Слава Победителю смерти, Господу Иисусу! До пришествия Его смерть была очень страшна для человека потому, что она похищала свои добычи безвозвратно, а средств избавиться от нее никаких не было, так как грех, которым сильна была смерть, разливался подобно морскому наводнению и остановить это наводнение ничто было не в силах; между тем знали, что люди, похищенные смертью, как пленники содержались там, куда они обыкновенно отходили после смерти.
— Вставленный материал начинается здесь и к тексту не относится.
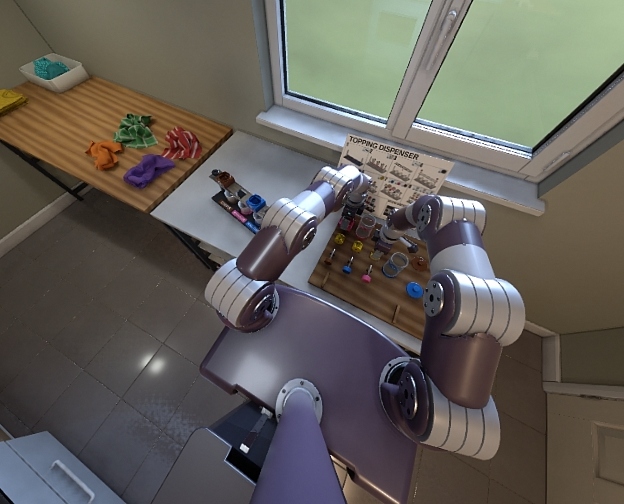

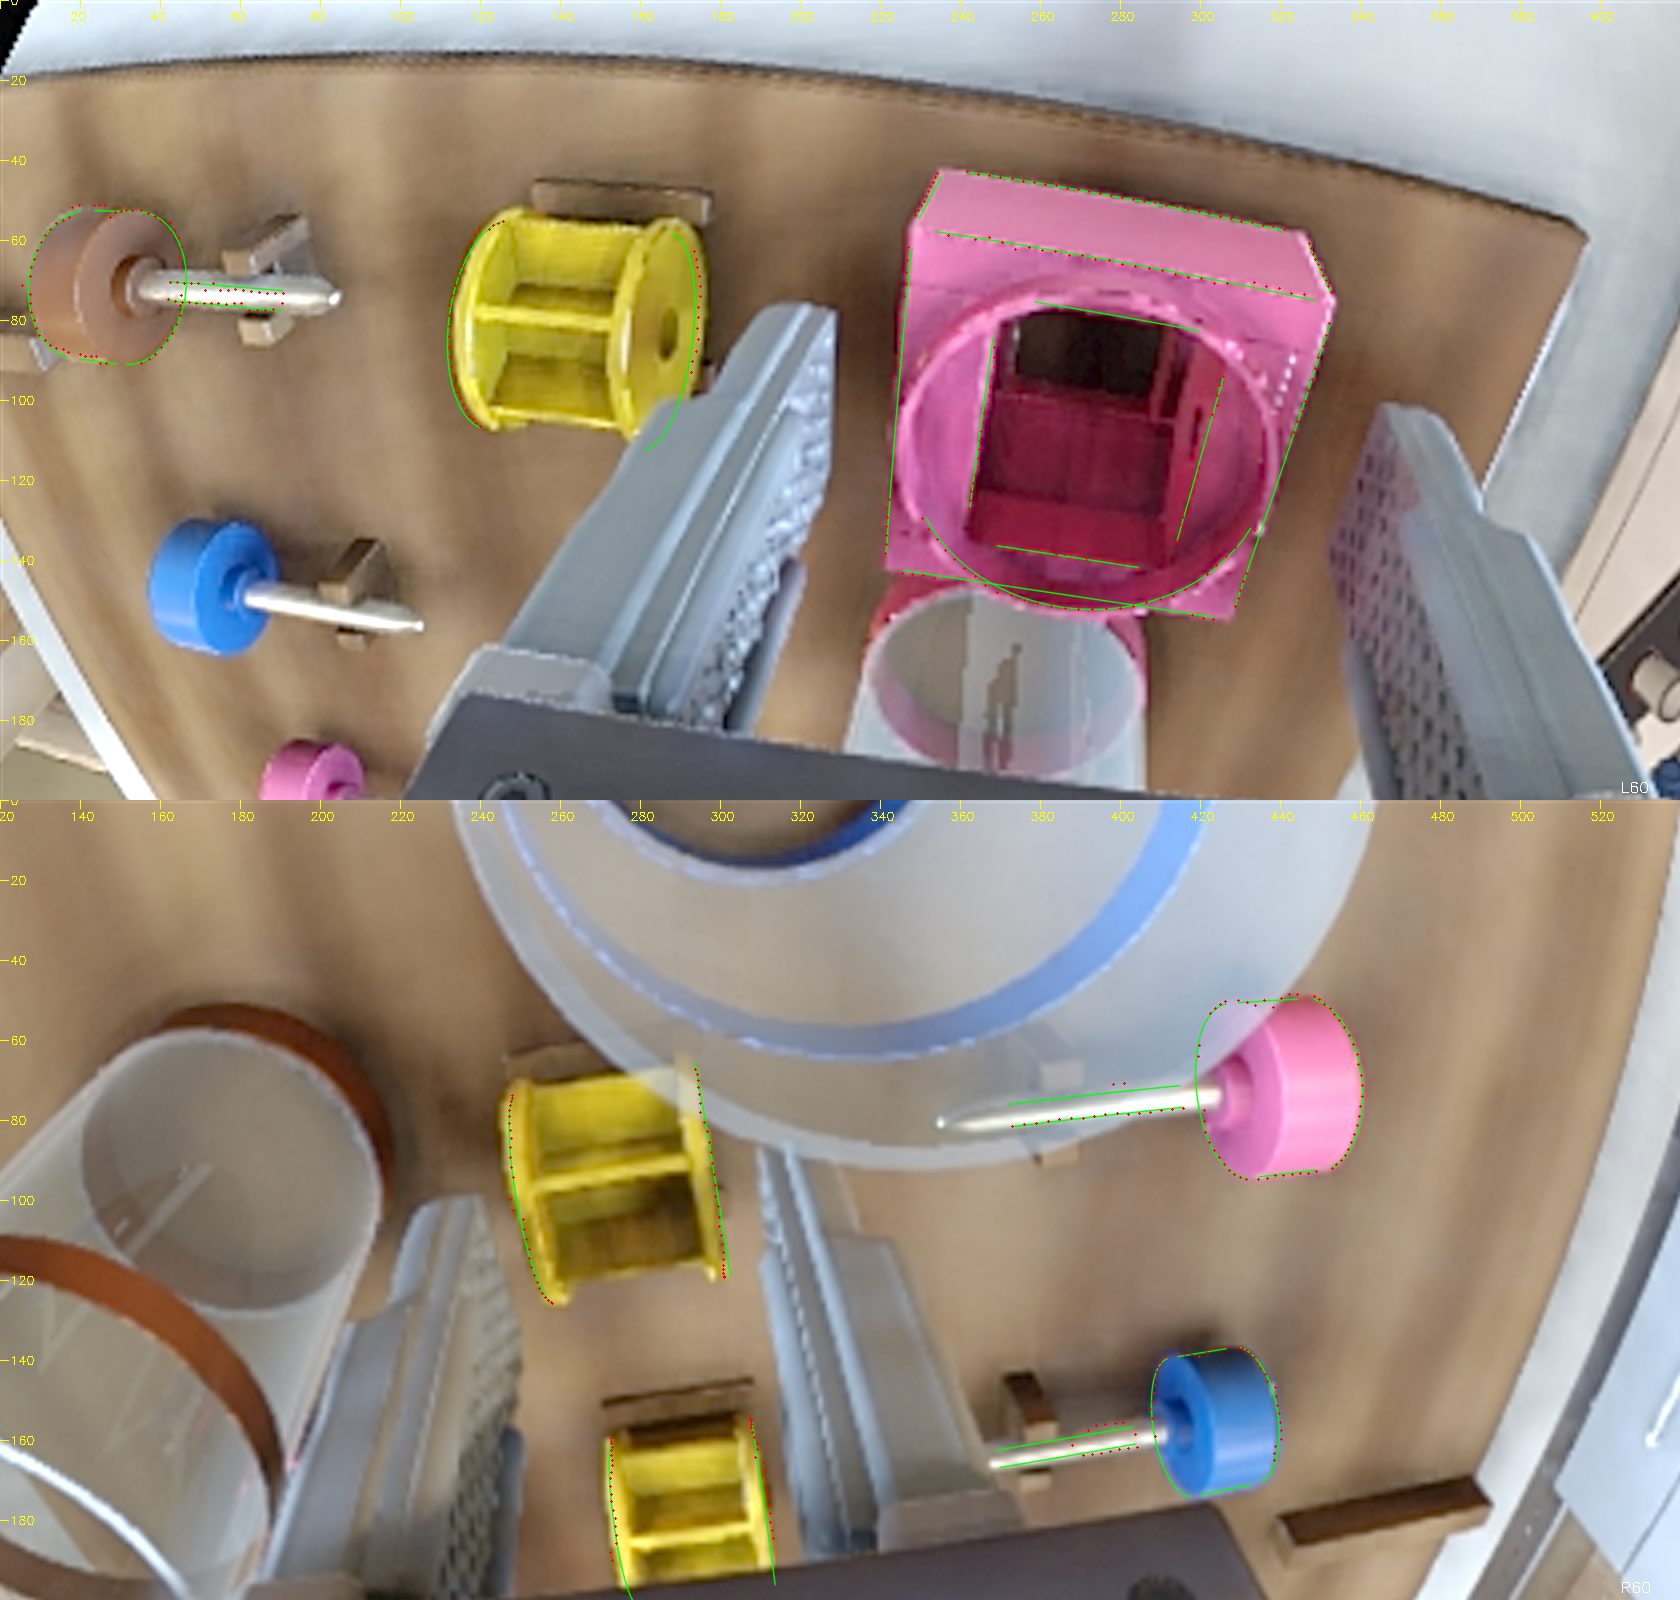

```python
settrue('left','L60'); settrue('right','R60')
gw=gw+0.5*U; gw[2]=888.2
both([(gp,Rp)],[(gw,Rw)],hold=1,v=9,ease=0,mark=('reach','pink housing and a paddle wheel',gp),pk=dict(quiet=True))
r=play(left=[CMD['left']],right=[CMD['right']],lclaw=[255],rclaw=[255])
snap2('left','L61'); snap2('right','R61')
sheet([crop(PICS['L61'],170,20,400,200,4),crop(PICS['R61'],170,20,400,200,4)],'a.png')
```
Было, правда, два-три примера, что двое из людей вовсе не испытали смерти, а один молитвой и слезами получил отсрочку у нее тогда, как она совсем было занесла уже на него убийственную руку, и ей не велено было касаться его еще пятнадцать лет. Но что значили эти два-три примера в сравнении с миллионами людей умиравших?! То же, что капля в океане. Притом последний пример не был совсем утешителен для людей потому, что царь Езекия не мог же совершенно избавиться от смерти, а только вымолил себе отсрочку от нее, а первые два – Енох и Илия – считались неподражаемыми по святости жизни, за которую они были живыми взяты на небо.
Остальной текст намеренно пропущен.